Super Soil 2019-2020

207 Grown

Member
Hey there everyone, I'm 207 and I'll be sharing my personal grow with you.

I'm a medical cannabis user and long time farmer; I love growing anything and cannabis is no exception. Right now I am refining my methods and still trying to learn as much as I can, like many of you are.

I have had some great successes and also a lot of bad, frustrating, tragic grow situations that I have learned a lot of hard lessons from. I've spent a lot on hydro and chem nutes and have taken advice from guys at the grow stores (almost always a bad idea)

After mixed results with chems and years of working against nature, I'm starting to see the light of sustainable growing. Im tired of buying soil and nutes. Tired of pH pens drying out on me and ppm getting too high/low if I don't check often. Im tired of paying $$ for distilled water that I'm just going to change out in a week or two. I'm not throwing my DWC stuff out just yet, but I am retiring it for the time being.

I have decided to go full organic indoor for the first time since 2012 and I'm pretty happy to see the AN bottles in my stock room start gathering some dust!

After months of research and trials, I have decided on a mix I like.

I'm using roots 707 as a base and have added the usually array of trace minerals and meals, dry COM fertilizer, a bit of DOLO Lime and mixed it well.
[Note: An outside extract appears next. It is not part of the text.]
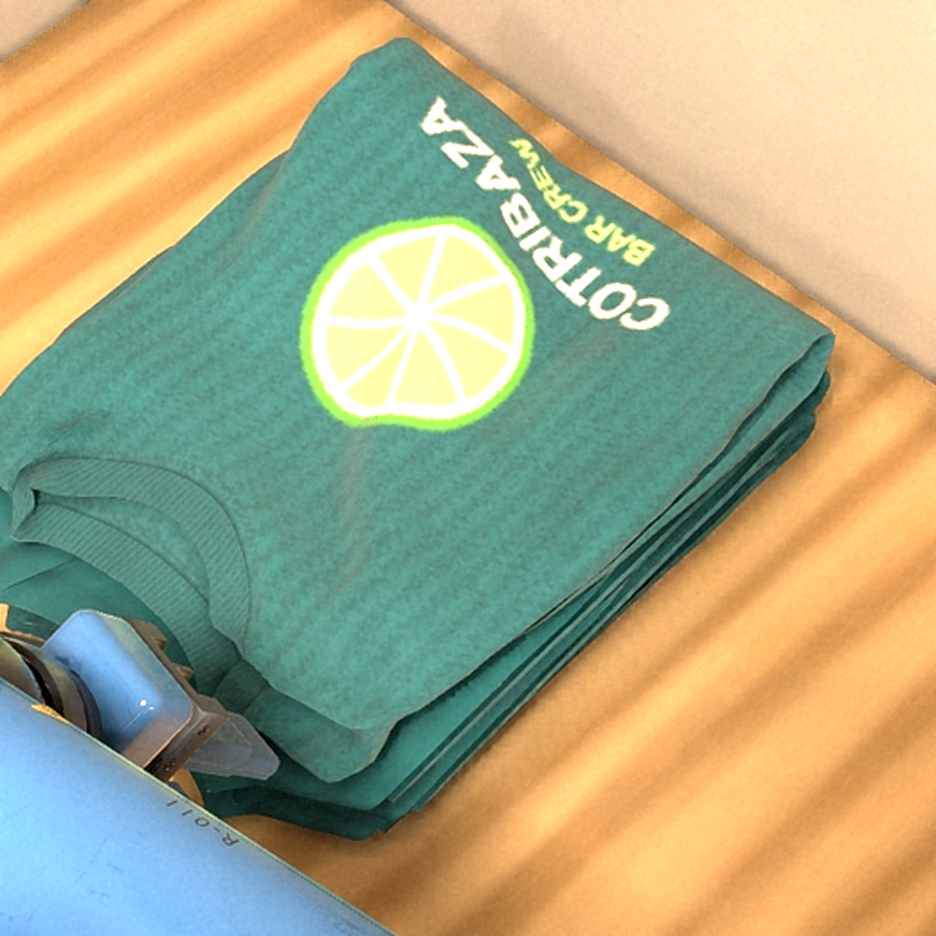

After the soil was thoroughly amended and stirred up, I watered it down and have left it to break down (cook) all of the "hot" amendments (yeah, alfalfa and guano, I'm looking at you)

On a whim, I grabbed some roots organic liquid base fertilizer, back when I only had inert soilless mix. It did a great job bringing life into my old pro mix! The sick plants that I had saved from an old grow have sprung back with full vigor.
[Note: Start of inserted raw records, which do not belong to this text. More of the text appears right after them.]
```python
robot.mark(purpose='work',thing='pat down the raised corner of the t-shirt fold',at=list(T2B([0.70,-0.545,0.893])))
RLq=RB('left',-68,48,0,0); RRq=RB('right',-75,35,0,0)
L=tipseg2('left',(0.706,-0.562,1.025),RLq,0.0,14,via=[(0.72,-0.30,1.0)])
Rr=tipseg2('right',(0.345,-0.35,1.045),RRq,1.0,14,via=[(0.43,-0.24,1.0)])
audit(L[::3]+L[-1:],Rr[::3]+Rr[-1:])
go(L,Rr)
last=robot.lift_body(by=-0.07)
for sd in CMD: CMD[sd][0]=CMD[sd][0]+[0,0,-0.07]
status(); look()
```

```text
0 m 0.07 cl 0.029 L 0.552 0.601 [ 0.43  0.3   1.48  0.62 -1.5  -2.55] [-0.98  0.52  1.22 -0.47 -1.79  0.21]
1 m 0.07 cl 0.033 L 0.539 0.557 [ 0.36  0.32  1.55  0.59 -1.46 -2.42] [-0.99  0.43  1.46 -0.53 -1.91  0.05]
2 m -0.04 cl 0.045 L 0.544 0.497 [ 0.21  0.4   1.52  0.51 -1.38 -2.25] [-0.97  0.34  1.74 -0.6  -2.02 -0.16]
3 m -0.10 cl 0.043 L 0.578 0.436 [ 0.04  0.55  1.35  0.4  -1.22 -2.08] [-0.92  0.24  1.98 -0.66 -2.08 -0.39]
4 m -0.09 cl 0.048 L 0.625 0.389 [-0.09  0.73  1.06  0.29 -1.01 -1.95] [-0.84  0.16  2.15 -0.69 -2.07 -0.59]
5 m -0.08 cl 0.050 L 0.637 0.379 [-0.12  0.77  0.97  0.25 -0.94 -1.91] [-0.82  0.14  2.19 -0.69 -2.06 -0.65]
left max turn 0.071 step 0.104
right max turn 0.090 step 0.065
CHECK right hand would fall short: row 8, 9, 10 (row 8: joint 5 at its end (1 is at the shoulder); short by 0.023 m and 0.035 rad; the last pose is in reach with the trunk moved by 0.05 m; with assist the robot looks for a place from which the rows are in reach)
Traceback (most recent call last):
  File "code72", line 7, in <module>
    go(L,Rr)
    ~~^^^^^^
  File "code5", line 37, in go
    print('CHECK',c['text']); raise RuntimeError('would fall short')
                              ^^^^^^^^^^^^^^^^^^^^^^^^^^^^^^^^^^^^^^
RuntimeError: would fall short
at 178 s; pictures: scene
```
I'm quickly seeing success and I have only started recently with the indoor organics.
Usually I save the 'stinky stuff' for outside in my big raised beds, but if I mix it outdoors and bring it in carefully, it's not so bad.

The point of this thread is to entice fellow gardeners into sharing some success stories and info about organic growing indoors. There are plenty of old threads etc etc but I wanted to have a fresh place to share with you all.
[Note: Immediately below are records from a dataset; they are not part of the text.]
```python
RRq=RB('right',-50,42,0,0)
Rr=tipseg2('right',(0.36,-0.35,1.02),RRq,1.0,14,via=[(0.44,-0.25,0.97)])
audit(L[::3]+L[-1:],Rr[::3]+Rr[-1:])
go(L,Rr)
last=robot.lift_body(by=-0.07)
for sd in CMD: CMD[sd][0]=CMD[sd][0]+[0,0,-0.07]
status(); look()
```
I will be posting pics occasionally but mostly interested in conversation about ratios, cook time, amendments, teas, and other organic methods that medical cultivators may wish to share.

Please stop by and leave a comment if you like. I have barely used my new RIU account!

Happy growing :leaf:
 

207 Grown

Member
i love organics. Something that ive only recently used which i wish i would have found years ago is Bokashi. Like adding a turbocharger to the microbes in cooking soil or your compost pile/container.
Thanks for chiming in!

Bokashi seems pretty cool from the small amount of info I've seen.

Do you have to buy starter or is there a diy recipe?

Also, I would be interested to know how/if fermentation is more beneficial to a gardener than traditional aerobic composting.

I assume it isn't meant to be a replacement, but an accent to aerobic composting.

Are there "special" microbes that can only be multiplied by this process?

Is it the anaerobic bokashi tea from the fermentation process(liquid), or the actual anaerobic material(solid) that you use/prefer?

The way I understand it is that you dilute the tea in water and pour it on your soil, and that the material left behind still needs to be traditionally composted after.

I've been meaning to learn more about fermented teas, and it seems so foreign to me... But I think it's a pretty neat concept and welcome any input on it :bigjoint:
 

madvillian420

Well-Known Member
Im familiar with the dry bokashi, which is a pretty versatile mix of oats, a ton of microbes, and usually a couple other ingredients including molasses. It can be added to compost bins, which will create an amazing liquid runoff tea as well as speeding up the compost process. it can be added to soil mixes as well as even topdressing plants. If you have instagram, follow homegrown_bokashi you can see some pics of it in action
 

207 Grown

Member
Im familiar with the dry bokashi, which is a pretty versatile mix of oats, a ton of microbes, and usually a couple other ingredients including molasses. It can be added to compost bins, which will create an amazing liquid runoff tea as well as speeding up the compost process. it can be added to soil mixes as well as even topdressing plants. If you have instagram, follow homegrown_bokashi you can see some pics of it in action
I see, you use it in compost! Nice
The method I was researching involved an airtight, sealed container with some bokashi and table scraps, which was left without oxygen to encourage anaerobic bacteria.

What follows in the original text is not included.